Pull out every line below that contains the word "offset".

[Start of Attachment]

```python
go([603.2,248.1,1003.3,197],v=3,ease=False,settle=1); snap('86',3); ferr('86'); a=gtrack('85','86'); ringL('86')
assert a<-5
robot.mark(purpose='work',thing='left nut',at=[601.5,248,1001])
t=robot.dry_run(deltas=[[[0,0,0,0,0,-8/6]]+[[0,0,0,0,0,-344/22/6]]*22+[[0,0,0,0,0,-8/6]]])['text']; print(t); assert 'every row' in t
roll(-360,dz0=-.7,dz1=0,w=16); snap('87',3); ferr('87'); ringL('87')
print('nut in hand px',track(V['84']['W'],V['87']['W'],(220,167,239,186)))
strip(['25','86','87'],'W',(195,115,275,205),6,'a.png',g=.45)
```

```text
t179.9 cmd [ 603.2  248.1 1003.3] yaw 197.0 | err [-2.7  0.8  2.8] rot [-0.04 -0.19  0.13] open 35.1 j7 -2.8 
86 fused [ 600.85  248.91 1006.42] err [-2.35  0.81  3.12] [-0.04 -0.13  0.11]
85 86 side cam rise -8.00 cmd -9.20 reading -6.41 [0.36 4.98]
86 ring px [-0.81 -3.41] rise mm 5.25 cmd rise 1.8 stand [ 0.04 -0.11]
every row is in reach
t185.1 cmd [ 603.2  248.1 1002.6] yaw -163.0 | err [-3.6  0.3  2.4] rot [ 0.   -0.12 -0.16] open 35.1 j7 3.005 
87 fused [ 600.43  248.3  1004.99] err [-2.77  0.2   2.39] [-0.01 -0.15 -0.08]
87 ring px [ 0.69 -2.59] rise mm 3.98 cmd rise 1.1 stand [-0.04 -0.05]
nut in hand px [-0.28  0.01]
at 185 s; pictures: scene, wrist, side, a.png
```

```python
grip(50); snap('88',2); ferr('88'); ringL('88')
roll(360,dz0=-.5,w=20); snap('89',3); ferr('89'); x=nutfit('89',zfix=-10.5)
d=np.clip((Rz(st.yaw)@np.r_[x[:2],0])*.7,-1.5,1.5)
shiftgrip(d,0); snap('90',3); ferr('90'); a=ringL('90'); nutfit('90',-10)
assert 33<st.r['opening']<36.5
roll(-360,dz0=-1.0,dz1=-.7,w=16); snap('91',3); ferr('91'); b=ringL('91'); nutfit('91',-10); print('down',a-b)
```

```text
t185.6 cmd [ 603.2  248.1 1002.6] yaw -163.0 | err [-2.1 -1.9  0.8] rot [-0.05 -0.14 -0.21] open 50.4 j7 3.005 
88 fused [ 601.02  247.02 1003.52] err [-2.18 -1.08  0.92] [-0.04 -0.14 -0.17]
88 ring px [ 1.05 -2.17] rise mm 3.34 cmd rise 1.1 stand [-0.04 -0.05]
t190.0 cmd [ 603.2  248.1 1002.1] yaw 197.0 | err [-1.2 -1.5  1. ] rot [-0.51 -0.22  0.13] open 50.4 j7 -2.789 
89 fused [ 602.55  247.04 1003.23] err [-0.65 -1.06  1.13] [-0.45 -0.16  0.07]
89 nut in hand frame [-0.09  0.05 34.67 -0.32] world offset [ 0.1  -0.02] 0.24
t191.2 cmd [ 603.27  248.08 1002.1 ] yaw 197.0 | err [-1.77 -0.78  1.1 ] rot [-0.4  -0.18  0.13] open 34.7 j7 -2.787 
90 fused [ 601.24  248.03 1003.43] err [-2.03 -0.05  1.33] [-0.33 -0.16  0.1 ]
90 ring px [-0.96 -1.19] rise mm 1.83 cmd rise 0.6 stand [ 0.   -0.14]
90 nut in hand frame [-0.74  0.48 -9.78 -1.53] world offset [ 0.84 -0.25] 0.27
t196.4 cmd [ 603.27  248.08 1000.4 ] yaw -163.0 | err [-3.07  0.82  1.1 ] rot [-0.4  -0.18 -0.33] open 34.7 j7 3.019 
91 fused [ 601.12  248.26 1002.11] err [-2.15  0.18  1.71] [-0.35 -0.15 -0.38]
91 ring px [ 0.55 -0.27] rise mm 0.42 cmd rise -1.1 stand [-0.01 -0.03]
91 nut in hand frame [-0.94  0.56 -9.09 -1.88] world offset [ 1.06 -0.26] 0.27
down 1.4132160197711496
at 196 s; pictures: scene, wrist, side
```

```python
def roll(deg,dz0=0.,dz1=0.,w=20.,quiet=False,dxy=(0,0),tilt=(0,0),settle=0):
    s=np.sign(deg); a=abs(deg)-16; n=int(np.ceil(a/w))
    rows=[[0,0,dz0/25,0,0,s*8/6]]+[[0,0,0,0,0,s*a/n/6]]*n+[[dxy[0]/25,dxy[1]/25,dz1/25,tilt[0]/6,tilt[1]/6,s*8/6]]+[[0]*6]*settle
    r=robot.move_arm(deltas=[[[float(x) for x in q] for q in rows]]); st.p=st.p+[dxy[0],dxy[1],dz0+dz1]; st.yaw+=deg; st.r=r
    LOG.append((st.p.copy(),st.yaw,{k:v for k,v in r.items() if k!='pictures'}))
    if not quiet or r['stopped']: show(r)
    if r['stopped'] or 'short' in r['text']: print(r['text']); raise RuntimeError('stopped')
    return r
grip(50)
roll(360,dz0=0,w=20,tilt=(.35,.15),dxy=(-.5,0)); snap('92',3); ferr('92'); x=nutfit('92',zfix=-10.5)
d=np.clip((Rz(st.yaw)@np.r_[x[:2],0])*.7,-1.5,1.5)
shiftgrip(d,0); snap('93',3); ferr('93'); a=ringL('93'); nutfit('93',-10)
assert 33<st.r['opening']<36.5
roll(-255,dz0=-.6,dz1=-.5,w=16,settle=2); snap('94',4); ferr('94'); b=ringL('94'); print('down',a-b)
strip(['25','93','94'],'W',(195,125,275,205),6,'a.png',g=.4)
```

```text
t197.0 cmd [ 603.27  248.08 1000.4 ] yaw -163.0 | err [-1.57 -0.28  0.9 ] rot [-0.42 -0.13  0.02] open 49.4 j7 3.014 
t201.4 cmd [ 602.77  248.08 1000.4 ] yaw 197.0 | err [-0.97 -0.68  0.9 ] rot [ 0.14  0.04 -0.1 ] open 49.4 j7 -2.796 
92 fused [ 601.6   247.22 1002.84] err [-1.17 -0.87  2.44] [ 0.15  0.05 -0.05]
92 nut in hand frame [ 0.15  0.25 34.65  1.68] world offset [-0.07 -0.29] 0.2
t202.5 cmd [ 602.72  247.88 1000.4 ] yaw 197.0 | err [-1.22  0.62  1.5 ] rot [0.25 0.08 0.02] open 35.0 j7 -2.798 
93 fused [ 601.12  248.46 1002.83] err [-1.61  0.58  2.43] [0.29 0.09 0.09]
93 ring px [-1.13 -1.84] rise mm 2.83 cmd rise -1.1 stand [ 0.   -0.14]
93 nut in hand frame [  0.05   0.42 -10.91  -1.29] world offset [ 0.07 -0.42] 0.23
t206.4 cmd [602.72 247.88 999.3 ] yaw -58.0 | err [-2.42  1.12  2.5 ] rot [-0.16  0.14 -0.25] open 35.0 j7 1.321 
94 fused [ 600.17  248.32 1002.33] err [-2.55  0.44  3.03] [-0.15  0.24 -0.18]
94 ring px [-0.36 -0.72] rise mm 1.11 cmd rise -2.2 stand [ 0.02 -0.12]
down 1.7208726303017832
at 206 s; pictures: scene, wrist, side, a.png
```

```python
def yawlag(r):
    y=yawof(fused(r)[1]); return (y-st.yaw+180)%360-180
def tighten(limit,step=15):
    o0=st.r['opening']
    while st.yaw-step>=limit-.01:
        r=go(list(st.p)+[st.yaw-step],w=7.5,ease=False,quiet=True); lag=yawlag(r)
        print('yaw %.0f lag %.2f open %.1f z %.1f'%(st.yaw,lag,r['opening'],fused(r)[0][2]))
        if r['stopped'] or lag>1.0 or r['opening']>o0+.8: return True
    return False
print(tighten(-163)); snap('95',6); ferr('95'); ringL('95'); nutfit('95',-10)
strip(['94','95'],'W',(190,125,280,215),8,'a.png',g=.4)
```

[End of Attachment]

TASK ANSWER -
89 nut in hand frame [-0.09  0.05 34.67 -0.32] world offset [ 0.1  -0.02] 0.24
90 nut in hand frame [-0.74  0.48 -9.78 -1.53] world offset [ 0.84 -0.25] 0.27
91 nut in hand frame [-0.94  0.56 -9.09 -1.88] world offset [ 1.06 -0.26] 0.27
92 nut in hand frame [ 0.15  0.25 34.65  1.68] world offset [-0.07 -0.29] 0.2
93 nut in hand frame [  0.05   0.42 -10.91  -1.29] world offset [ 0.07 -0.42] 0.23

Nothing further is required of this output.